Religious beliefs that the geological structure was constructed by Rama have caused some controversy as believers reject the natural provenance of Adam's Bridge. S. Badrinarayanan, a former director of the Geological Survey of India,[28] a spokesman for the Indian government in a 2008 court case,[29] the Madras High Court,[30] and an episode from the Science Channel series What on Earth? have claimed that the structure is man-made.[31]

In the What on Earth? episode, those claiming that Adam's Bridge was constructed based their arguments on vague speculation, false implications, and the point that – as with many geological formations – not every detail of its formation has been incontrovertibly settled.[32] Indian Geologist C. P. Rajendran described the ensuing media controversy as an "abhorrent" example of the "post-truth era, where debates are largely focused on appeals to emotions rather than factual realities".[33][34]

NASA said that its satellite photos had been egregiously misinterpreted to make this point during the protests against Sethusamudram Shipping Canal Project. NASA noted: "The images reproduced on the websites may well be ours, but their interpretation is certainly not ours. Remote sensing images or photographs from orbit cannot provide direct information about the origin or age of a chain of islands, and certainly, cannot determine whether humans were involved in producing any of the patterns seen."[35]

A report from the Archaeological Survey of India found no evidence for the structure being anything but a natural formation.[36] The Archaeological Survey of India and the government of India informed the Supreme Court of India in a 2007 affidavit that there was no historical proof of the bridge being built by Rama.[37] In 2017 the Indian Council of Historical Research (ICHR) announced a pilot study into the origins of the structure,[38] but went on to shelve it.[39]

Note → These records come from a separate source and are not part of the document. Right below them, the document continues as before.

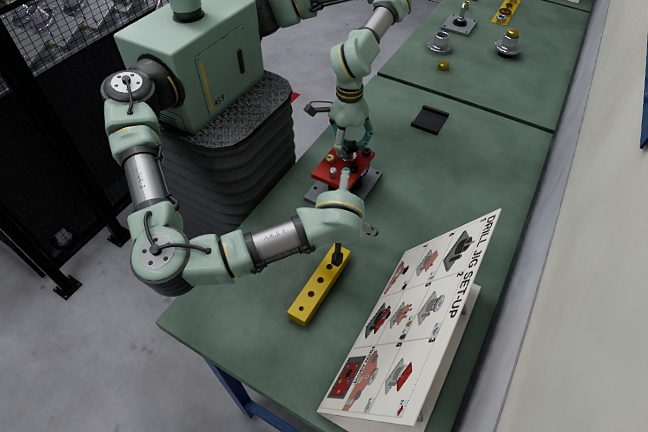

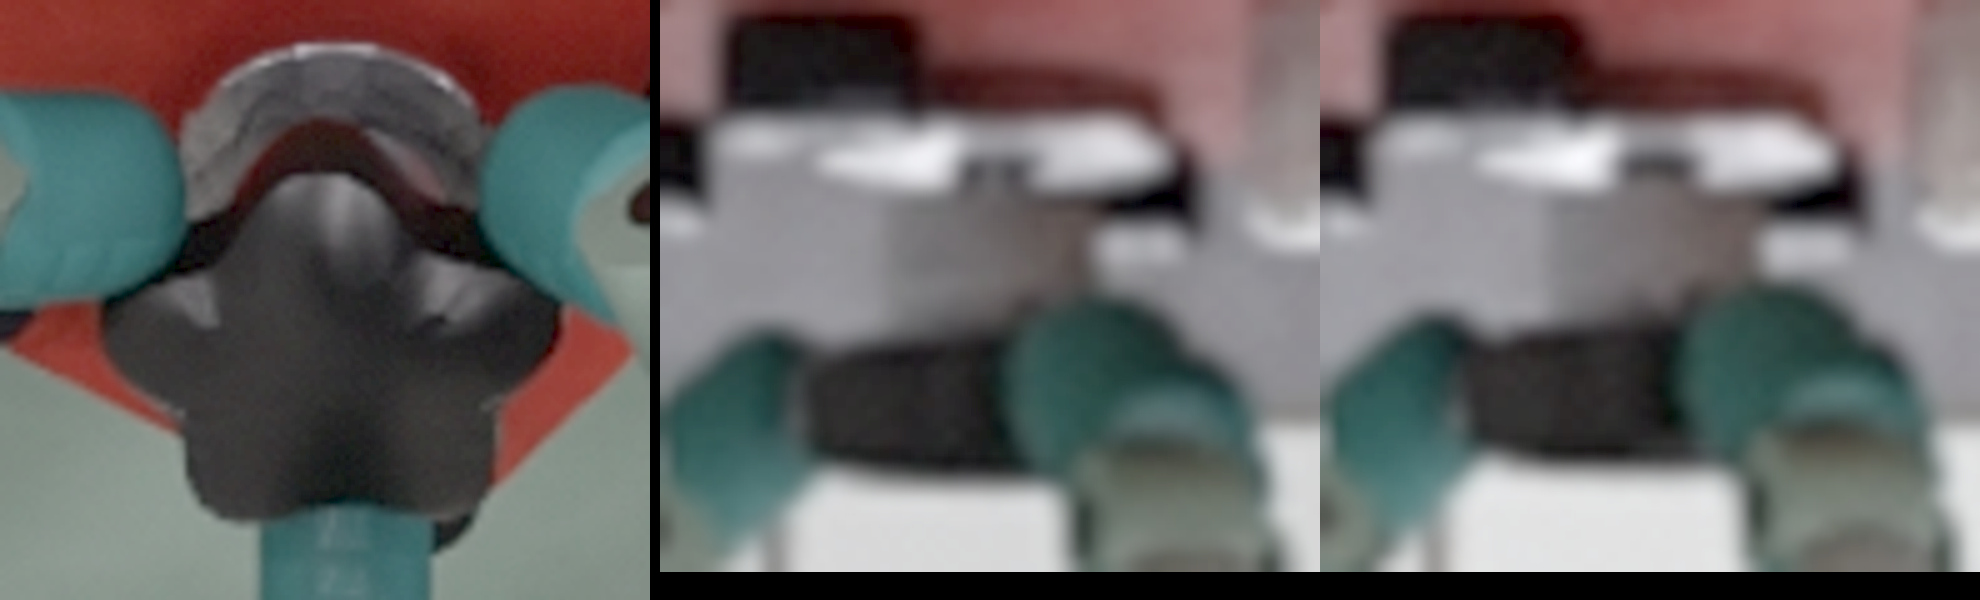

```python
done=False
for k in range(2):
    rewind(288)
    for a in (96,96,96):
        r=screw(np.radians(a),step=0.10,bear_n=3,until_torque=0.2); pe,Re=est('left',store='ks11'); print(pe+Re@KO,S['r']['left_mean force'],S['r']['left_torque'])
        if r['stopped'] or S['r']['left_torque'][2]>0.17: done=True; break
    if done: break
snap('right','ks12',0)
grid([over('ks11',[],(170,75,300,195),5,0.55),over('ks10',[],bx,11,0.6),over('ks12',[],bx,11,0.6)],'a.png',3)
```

In 2007, the Sri Lankan Tourism Development Authority sought to promote religious tourism from Hindu pilgrims in India by including the phenomenon as one of the points on its "Ramayana Trail", celebrating the legend of Prince Rama. Some Sri Lankan historians have condemned the undertaking as "a gross distortion of Sri Lankan history".[40] The idea of Rama Setu as a sacred symbol to be appropriated for political purposes strengthened in the aftermath of protests against the Sethusamudram Shipping Canal Project.[41]

See also

Notes

  1. Sinhala: ආදම්ගේ පාලම ādamgē pālama; Tamil: ஆதாம் பாலம் ātām pālam
  2. also spelled Ram Sethu, Ramasethu and variants.
  3. Sinhala: රාමගේ පාලම rāmagē pālama; Tamil: ராமர் பாலம் Irāmar pālam; Sanskrit: रामसेतु rāmasetu[b]
  4. Goldman and other scholars emphasise on the abrupt change of the narrative from Book Two (Ayodhyakanda) to Book Three (Aranyakanda) and onwards — that deals with Rama's efforts to bring back Sita and subsequent exploits in Lanka — from "pseudo-historical" to the "totally fantasied".[23] Goldman cautions against attempts to recover any historical stratum from these books; he reiterates Jacobi's opinion that for the intended audience of the text, South of the Gangetic Plains was terra incognita where the hero can be made to cross over into the supernatural realm.[23] He concludes: "As to the kingdoms of the demons and the monkeys, it is our conviction that they never existed anywhere except in the mind of the poets and more importantly, in the hearts of the countless millions [] who have been charmed and deeply moved by this strange work."[23]